January 8, 2026
AI Fleet Learning
A major reason AI will soon surpass humans in all jobs is what I call “fleet learning.”
In San Francisco, where I live, there are roughly 1000 Waymo autonomous taxis, which now account for about 25% of the ride-share rides in the city. Waymo is expanding its fleet with new configurations, and will soon be joined by several other autonomous taxi companies. I generally prefer using an autonomous taxi for one reason: safety. Waymo consistently experiences 80% to 90% fewer accidents than human-driven taxis or rideshares. Why?
One reason is the multiplicity of sensors they have, looking in every direction with optics and radar, plus they don't get angry, and they obey all traffic laws to the letter. But the biggest reason is “fleet learning.” Whenever anything does go wrong, engineers at headquarters examine all the factors and then modify the programming to mitigate that situation should it arise again - not just for the car in question, but for the whole fleet! Uber drivers learn and get better with experience, but only the individuals, not the whole collection of Uber drivers. Presumably, the Waymo learnings stay within the Waymo fleet, but they could be passed on to other autonomous taxi companies.
Let's apply this analogy to another profession - say, radiology. The process of learning radiology involves many years of college followed by more years of internship and clinical practice to achieve a minimum level of competence.
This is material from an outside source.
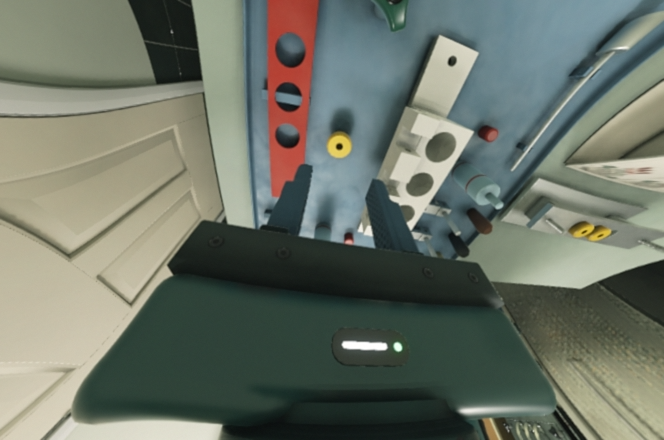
To stay competent, radiologists must continue to read journal papers, go to conferences, read books, and practice other very slow and hit-or-miss methods of learning. On the other hand, if AI radiologists were built into, say, MRI machines, and all of these AI entities were connected at some global hub, then any new knowledge or discovery could immediately be programmed or accessed by all the other AI-driven MRI machines. I am confident that this scenario will happen, if it hasn't started already.
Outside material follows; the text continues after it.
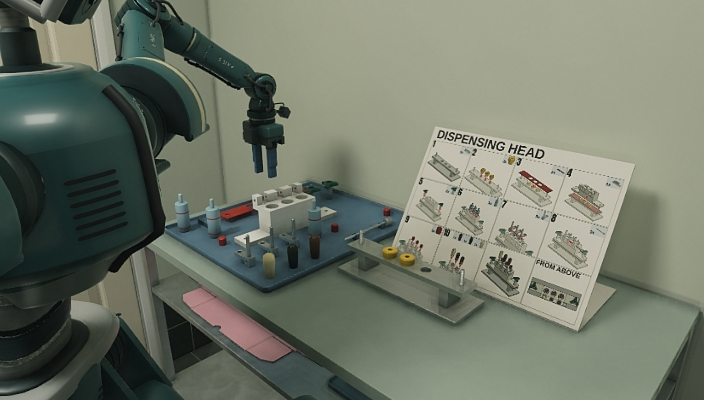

In San Francisco, there will be competition among fleets of auto-taxis. Those fleets that learn the fastest and most fully will be the most profitable, and the riders will benefit from the increasing safety and lowered costs due to the competition. In other professions, there will certainly be similar kinds of AI-driven “fleet competition” that will be very beneficial for humans, if they can afford it when they have no jobs.